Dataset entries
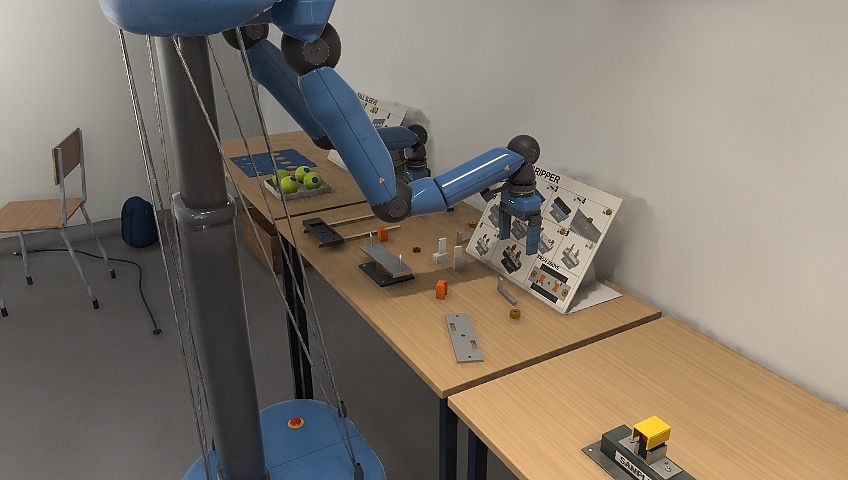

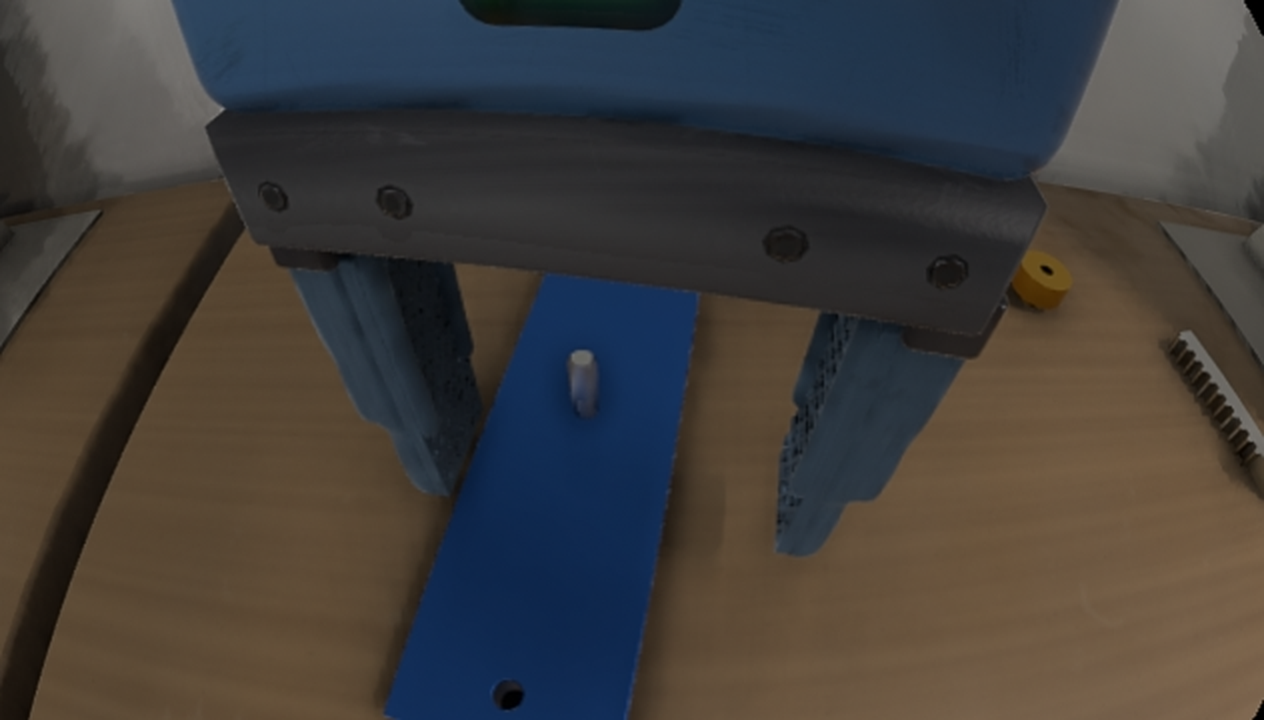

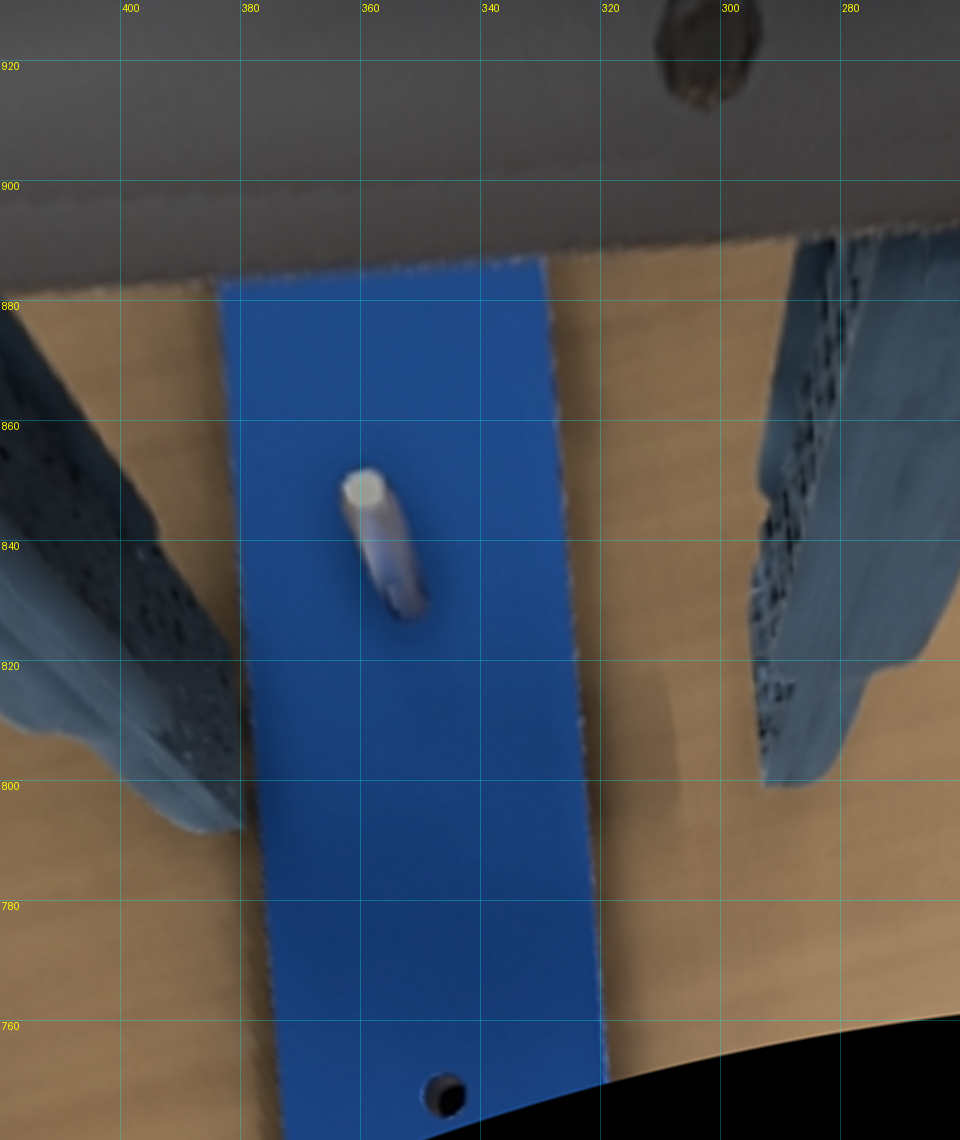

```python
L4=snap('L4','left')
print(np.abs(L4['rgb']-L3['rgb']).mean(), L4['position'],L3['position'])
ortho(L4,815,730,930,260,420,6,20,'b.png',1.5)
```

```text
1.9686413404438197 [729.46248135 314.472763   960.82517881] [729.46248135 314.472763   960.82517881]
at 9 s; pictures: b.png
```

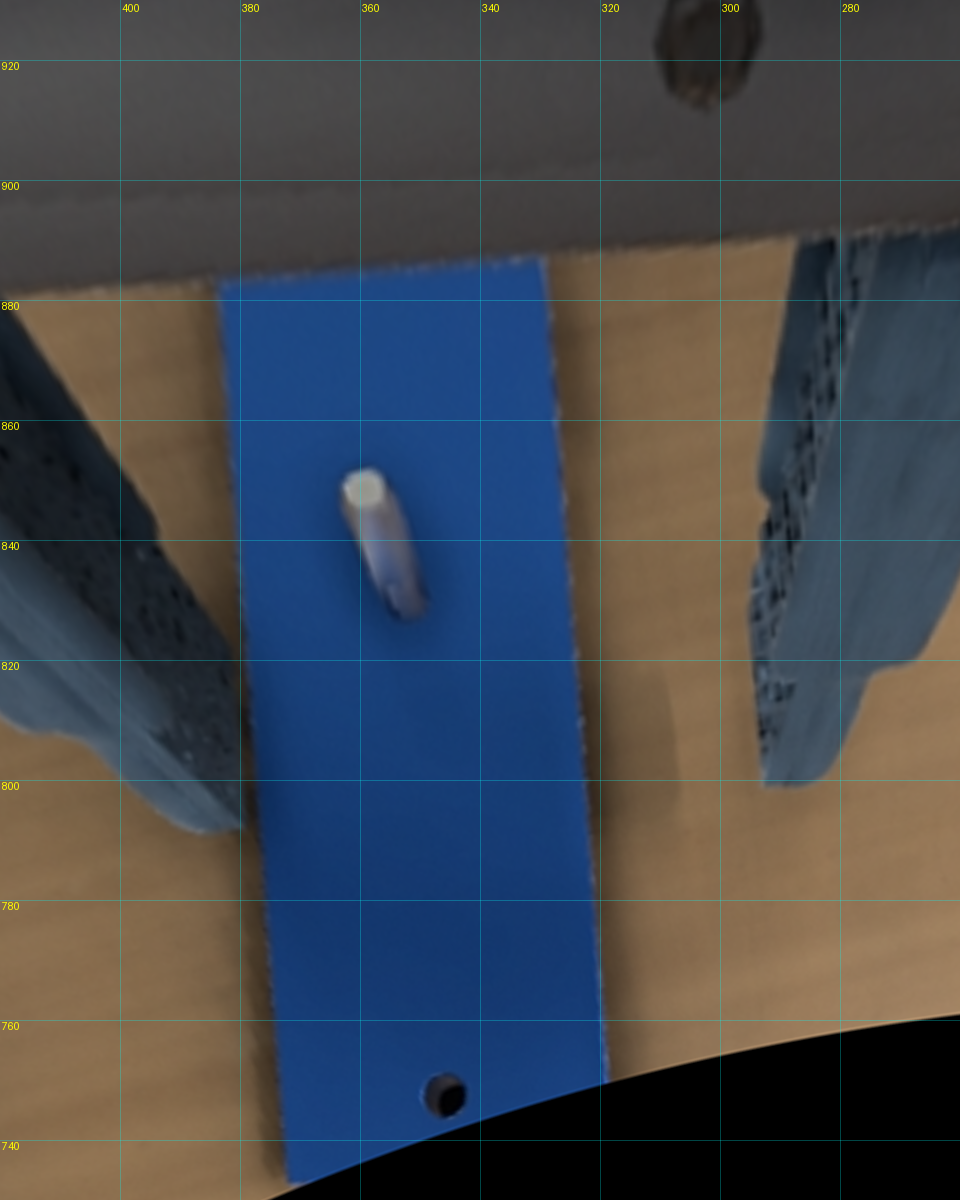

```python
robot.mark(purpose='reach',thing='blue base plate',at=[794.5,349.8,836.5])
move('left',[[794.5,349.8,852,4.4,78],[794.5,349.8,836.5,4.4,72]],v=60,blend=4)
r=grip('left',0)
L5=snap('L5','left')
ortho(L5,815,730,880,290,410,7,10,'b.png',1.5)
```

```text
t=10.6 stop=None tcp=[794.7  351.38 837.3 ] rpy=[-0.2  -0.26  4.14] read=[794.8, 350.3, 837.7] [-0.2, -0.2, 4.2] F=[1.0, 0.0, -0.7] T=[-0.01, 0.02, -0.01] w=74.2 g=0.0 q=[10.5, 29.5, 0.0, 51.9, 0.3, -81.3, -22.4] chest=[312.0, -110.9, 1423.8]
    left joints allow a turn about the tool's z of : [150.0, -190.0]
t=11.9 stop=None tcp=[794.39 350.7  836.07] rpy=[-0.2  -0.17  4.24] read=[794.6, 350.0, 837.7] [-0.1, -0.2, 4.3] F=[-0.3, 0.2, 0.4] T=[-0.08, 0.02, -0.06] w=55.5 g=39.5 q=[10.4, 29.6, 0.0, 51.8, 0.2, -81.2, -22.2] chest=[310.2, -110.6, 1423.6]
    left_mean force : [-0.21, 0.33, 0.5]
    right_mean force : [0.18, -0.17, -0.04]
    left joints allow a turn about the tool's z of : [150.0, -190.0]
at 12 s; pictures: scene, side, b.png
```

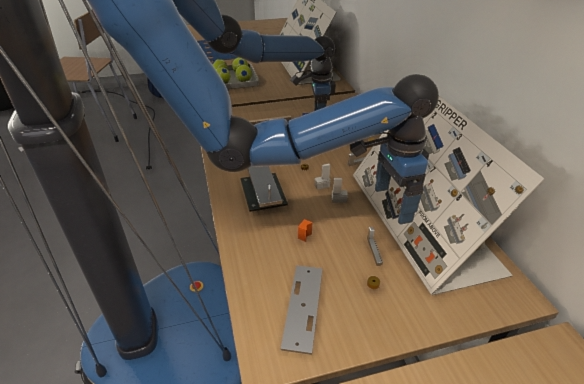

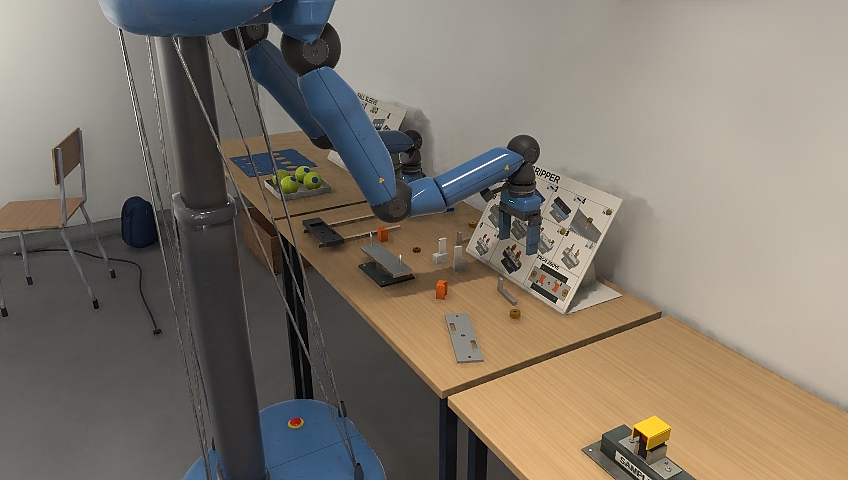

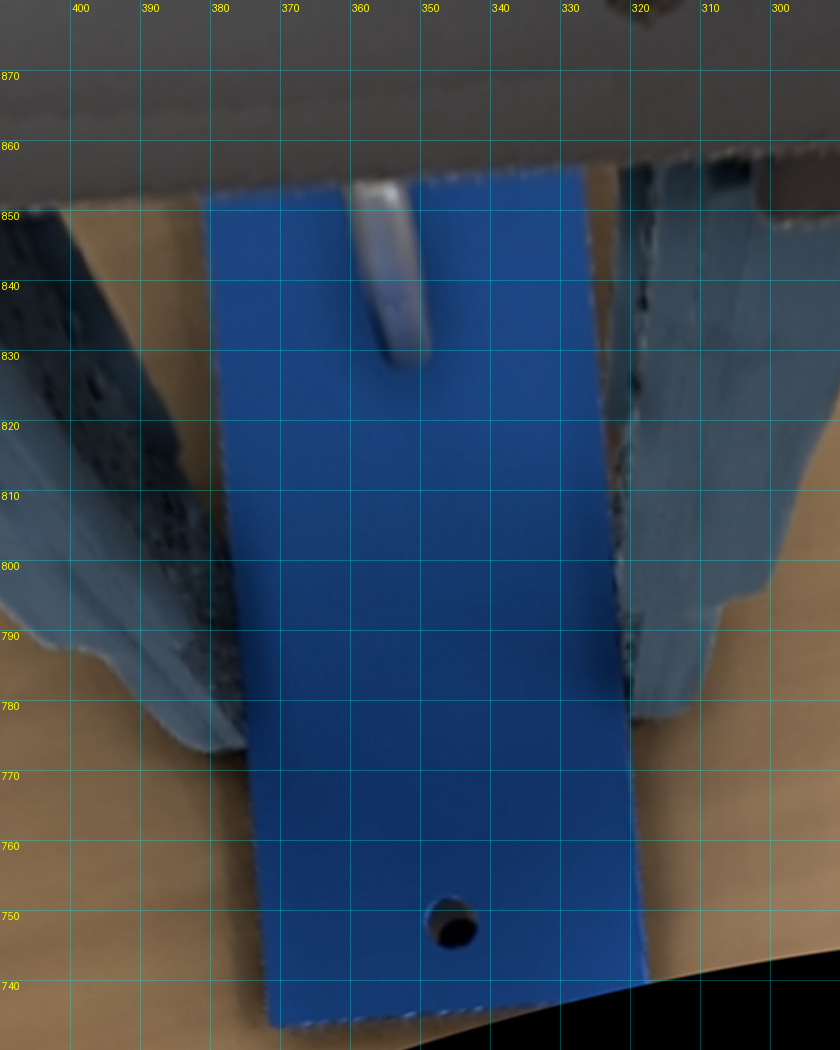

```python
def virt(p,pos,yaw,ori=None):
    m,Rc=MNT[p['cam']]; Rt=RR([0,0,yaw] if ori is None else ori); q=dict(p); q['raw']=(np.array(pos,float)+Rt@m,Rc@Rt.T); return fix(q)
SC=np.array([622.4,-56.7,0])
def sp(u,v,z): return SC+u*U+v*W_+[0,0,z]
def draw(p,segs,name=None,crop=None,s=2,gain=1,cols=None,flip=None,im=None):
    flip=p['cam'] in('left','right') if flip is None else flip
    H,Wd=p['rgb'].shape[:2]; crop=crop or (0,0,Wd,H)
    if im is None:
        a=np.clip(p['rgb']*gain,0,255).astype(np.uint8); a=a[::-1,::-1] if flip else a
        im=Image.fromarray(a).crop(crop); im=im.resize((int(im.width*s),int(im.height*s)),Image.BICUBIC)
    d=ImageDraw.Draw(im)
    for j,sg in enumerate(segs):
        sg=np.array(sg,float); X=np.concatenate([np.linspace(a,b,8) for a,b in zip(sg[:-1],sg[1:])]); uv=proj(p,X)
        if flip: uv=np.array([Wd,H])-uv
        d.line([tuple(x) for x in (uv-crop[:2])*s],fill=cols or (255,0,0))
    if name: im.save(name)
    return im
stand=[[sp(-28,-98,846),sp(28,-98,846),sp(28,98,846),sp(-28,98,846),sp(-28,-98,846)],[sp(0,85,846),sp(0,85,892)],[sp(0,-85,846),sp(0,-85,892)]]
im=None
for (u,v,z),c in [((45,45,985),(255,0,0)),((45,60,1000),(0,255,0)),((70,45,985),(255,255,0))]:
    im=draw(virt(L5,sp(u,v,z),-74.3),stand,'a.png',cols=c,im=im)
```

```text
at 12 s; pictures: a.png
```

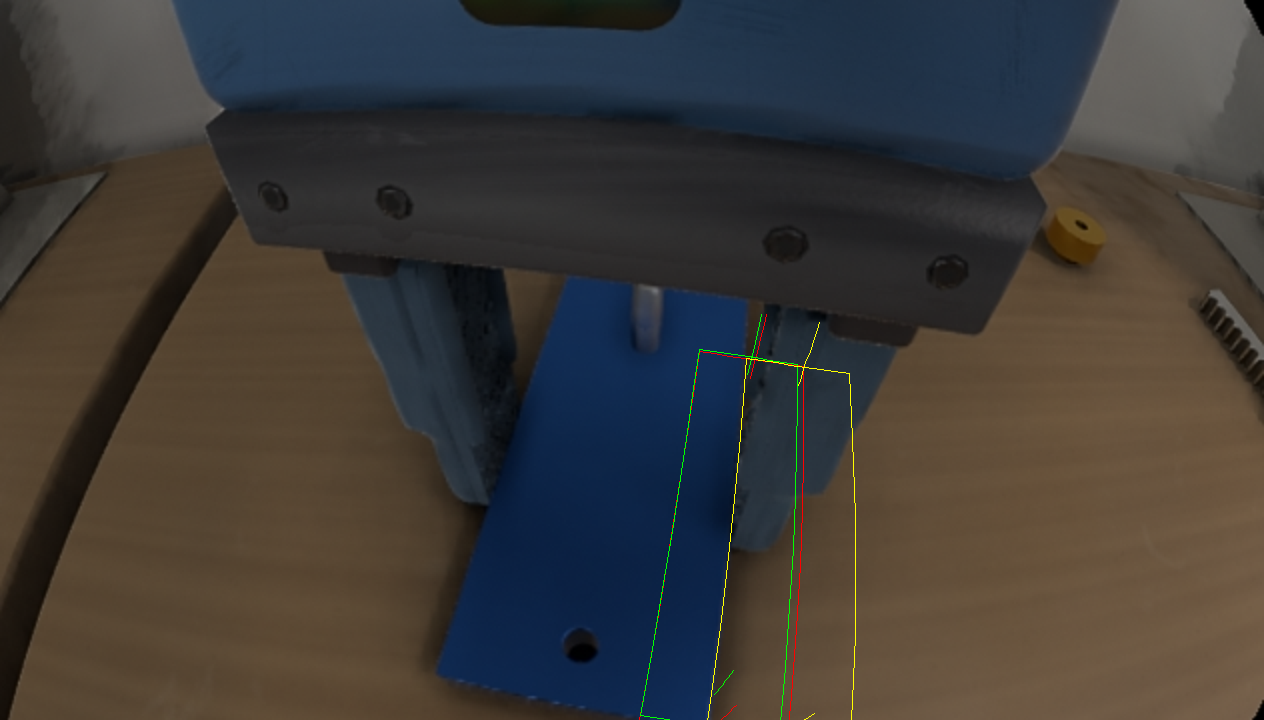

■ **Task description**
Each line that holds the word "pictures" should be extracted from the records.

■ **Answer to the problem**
at 9 s; pictures: b.png
at 12 s; pictures: scene, side, b.png
at 12 s; pictures: a.png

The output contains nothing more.